Хаймович прислонился к стенке и схватился за сердце. Федя подскочил к нему.
— Тихо дети мои, тихо… — сдавлено произнёс старик, — всё просто настолько замечательно, что мне не вериться. А теперь Максим видишь стрелочки на все четыре стороны?
— Нет,… а вижу.
— Стрелочкой на — да, и подтверди. Жми загогулину.
— Всё. Пишет, что режим безопасности снят. Вы только ко мне не рвитесь по лестнице…
— я замялся, как-то не верилось в удачу, — может защита и висит. Я сам к вам приду.
И я развернулся к выходу, и уже на пороге комнаты услышал.
— Никогда не думал, что так просто… У него оказался тот же пароль, что и на домашнем компьютере. Сколько раз говорил, слишком просто, только чайники ставят паролем свой день рожденье.
— А чей это день рождения? — спросил Косой.
— А я разве не сказал? — очнулся Хаймович, — Да соседа моего — Мухи.
…. Автострады были забиты машинами, брошенными автомобилями… Их вереница тянулась до самого горизонта. Теперь они ржавели под бесконечным дождем. Казалось, само небо оплакивает нас. Те немногие, что разбрелись по селам… были встречены в штыки и вилы. Каждый пытался выжить. Выжить, не смотря ни на что. В этом стремлении люди теряли то последнее человеческое, что у них было. И они выживали до первых осадков, и до вторых, и до третьих… Не многие проживали больше двух лет. Но кто-то был молод, кто-то успевал зачать ребенка, кто-то родить…

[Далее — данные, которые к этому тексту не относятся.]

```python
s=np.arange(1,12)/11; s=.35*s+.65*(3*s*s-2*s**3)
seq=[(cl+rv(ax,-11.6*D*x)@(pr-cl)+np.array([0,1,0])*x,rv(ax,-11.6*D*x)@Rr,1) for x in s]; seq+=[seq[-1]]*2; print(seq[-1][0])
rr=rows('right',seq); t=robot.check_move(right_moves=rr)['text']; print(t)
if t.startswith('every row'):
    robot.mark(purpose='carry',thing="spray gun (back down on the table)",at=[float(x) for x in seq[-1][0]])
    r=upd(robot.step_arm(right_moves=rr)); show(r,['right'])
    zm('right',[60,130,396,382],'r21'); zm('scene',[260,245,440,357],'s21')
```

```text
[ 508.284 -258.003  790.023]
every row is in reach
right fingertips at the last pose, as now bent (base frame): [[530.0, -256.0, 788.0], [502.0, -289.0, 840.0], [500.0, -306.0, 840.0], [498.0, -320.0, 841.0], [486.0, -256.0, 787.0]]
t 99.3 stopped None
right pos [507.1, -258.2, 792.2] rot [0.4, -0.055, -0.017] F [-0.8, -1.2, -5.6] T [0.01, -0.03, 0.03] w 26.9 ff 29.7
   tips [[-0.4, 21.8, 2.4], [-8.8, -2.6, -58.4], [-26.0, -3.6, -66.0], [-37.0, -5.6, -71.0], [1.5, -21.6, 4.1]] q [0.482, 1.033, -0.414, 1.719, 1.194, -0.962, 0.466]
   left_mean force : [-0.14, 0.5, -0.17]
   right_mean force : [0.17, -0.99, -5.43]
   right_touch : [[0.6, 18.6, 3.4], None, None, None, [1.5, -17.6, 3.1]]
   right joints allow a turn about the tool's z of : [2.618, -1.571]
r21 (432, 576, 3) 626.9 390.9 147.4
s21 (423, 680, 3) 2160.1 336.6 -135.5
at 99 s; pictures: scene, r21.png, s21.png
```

Апатия охватила меня, мне было совершенно все равно жить или умереть. Только торопить смерть не спешил, некое сознание греховности сдерживало меня. Да, я помогал выжить другим. Но всё это как-то порывами, приступами. Что-то происходило с моим метаболизмом. Я мог спать вниз головой, уцепившись, за какую-нибудь скобу ногой, спасаясь от своих созданий ещё более мутировавших, но весьма жизнеспособных. Упорные членистоногие всё-таки вырвались из бункера. Впрочем, я теперь много чего мог. Научился отключать болевые рецепторы, уменьшать сердечный ритм. Тело почти полностью подчинялось моим прихотям и нуждам. Однажды когда с балкона высотки сорвался вниз мальчишка, я бросился вниз, вырастив себе кожные крылья, и спланировал с ним на руках. Забавный был мальчуган, он так напомнил мне… Может быть, мне нужно было взять на себя заботу о детях? Я заботился о них по-своему… Они должны были вырасти на обломках цивилизации, вырасти совсем другими людьми..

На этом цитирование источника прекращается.